Roundup: Family Planning in the Philippines Boosted By President

President Aquino takes a firm stance on providing birth control to poor families, angering the country's powerful Catholic church.

Family planning in the Philippines is gaining more ground recently, due to the efforts of President Benigno Aquino, who is battling the country’s highly influential body of Catholic priests.  Now Aquino is declaring his intention to provide birth control to poor families in the region. And despite the opposition, Aquino is declaring he will not back down.

From GMA News:

President Benigno Simeon “Noynoy” Aquino III will not change his stand on responsible parenthood despite the Catholic Church’s opposition to the use of artificial birth control methods, Malacañang said on Tuesday.

In an interview with reporters in Malacañang, Presidential Spokesman Edwin Lacierda said Aquino, a Catholic, has always supported responsible parenthood and informed choice in family planning.

“Even during the [the presidential] campaign the president already stated his position on the matter. It’s more of responsible parenthood, we believe that parents should be the one to decide on the size of their family, the manner and the method by which the planning should be done,” Lacierda said.

The presidential spokesman said Aquino respects that parents are “the ultimate decision-maker on the size of the family.”

Now the Catholic church believes he is selling out souls for cash from the United States.

Via Inquirer.net:

In Manila, Fr. Melvin Castro, executive director of the Episcopal Commission on Family and Life, linked Mr. Aquino’s statements to the US grant of a $434-million (P19 billion) financial assistance to the Philippines.

“It’s just a small amount compared to the moral values that we are going to lose,” Castro said. “Apparently for that measly sum of money in the name of fighting poverty, here we are again, selling out the Filipino soul. It’s just sad.”

“We prayed and hope that the President would see through it, that he would not tie the country to a US ideology in exchange for this grant,” he added.

Castro said the Church was “hurt more than being disappointed” with Mr. Aquino’s pronouncement.

To be sure no one is lead astray by the President’s statement over the weekend that he will find a way to provide birth control to those who are too poor to obtain it themselves, the Church has declared it will begin protests and letter-writing campaigns.

Preliminary consultative meetings among lay leaders, most of whom supported Aquino during the elections, were to take place in the capital within the week, said Fr. Melvin Castro, executive director of the Catholic bishops’ Episcopal Commission on Family and Life.

Castro said the Catholic clergy, including the bishops, would back such protests, which would later trickle down to the provinces.

“Our lay leaders, who have their own families, see the need to be very visible in this protest and we respect their freedom,” Castro told the Inquirer over the phone on Tuesday. “On the side of the clergy, we will simply support them in this initiative.”

The protest would initially take the form of letters to legislators and national leaders and, later, members will take to the streets to send a stronger message to Aquino.

“This is not to be confrontational with the President, but among them are people who really supported him during the elections, so I hope he would listen to them because these are the people who elected him into office,” said Castro.

“We have to react no matter how we respect the President because this is a serious matter… it is the Filipino family at stake here,” he added.

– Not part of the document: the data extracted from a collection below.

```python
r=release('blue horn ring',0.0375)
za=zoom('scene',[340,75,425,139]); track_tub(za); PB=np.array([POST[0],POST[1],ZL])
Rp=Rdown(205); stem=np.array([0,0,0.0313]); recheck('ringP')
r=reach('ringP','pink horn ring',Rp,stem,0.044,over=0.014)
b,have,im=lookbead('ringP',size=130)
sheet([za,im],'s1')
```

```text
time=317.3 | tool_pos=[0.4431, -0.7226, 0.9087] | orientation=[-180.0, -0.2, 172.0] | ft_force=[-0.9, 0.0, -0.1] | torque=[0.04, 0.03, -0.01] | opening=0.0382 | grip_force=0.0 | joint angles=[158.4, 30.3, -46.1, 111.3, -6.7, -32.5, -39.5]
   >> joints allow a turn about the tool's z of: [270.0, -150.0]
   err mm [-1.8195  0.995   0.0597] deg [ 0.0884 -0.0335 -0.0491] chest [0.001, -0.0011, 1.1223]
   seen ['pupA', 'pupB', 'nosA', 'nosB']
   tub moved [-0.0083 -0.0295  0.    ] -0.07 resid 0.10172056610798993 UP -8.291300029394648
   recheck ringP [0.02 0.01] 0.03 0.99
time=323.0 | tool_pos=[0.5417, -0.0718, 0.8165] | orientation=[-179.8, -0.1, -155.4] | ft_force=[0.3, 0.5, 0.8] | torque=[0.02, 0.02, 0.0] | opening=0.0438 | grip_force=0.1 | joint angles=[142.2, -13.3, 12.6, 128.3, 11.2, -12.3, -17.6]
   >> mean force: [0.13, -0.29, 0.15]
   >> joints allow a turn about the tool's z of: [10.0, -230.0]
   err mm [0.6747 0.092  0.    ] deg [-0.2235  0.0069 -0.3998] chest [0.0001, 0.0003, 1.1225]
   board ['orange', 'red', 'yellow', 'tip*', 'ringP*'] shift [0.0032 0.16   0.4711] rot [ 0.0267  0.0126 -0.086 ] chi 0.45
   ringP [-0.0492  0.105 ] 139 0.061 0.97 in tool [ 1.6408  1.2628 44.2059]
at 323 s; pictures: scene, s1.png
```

Aquino is providing support to some powerful politicians in his country over this issue as well, who hope that this is a sign that he will be taking a stronger stance on the country’s reproductive health bill, as the Manila Bulletin reports:

Senate President Juan Ponce Enrile and Sen. Ferdinand R. Marcos Jr. on Tuesday threw their support behind the controversial position of President Benigno S. Aquino III backing a family planning bill and in the process locking horns with the Catholic Church.

Aquino, while on his way home from his US trip, had stirred a hornet’s nest when he sided with forces that favor the passage of the Reproductive Health (RH) bill, also known as family planning measure, in the wake of the country’s runaway population that is expected to increase to close to 100 million Filipinos in the next few years.

Marcos, a member of the House of Representatives in the last 14th Congress, said the President’s support for the bill is “good” even as the President, in the May 10, 2010 presidential election, “got a big support from the Catholic Church.”

As a co-author of the RH bill when he was a Lower House member, Marcos said passage of the measure is a welcome development and a big boost to the Aquino administration’s pro-family planning position.

Once family planning becomes a reality, can the country get to work on legalizing divorce?  In a country “that views the number of mistresses a man keeps as a reflection of his social status and power,” one can only hope so.

Mini Roundup:  Abusing power?  A Wisconsin DA resigns for making allegedly making sexual advances at women who’s domestic abuse cases he’s trying, and a California cop does a “fake” arrest on a teen having sex with his step-daughter.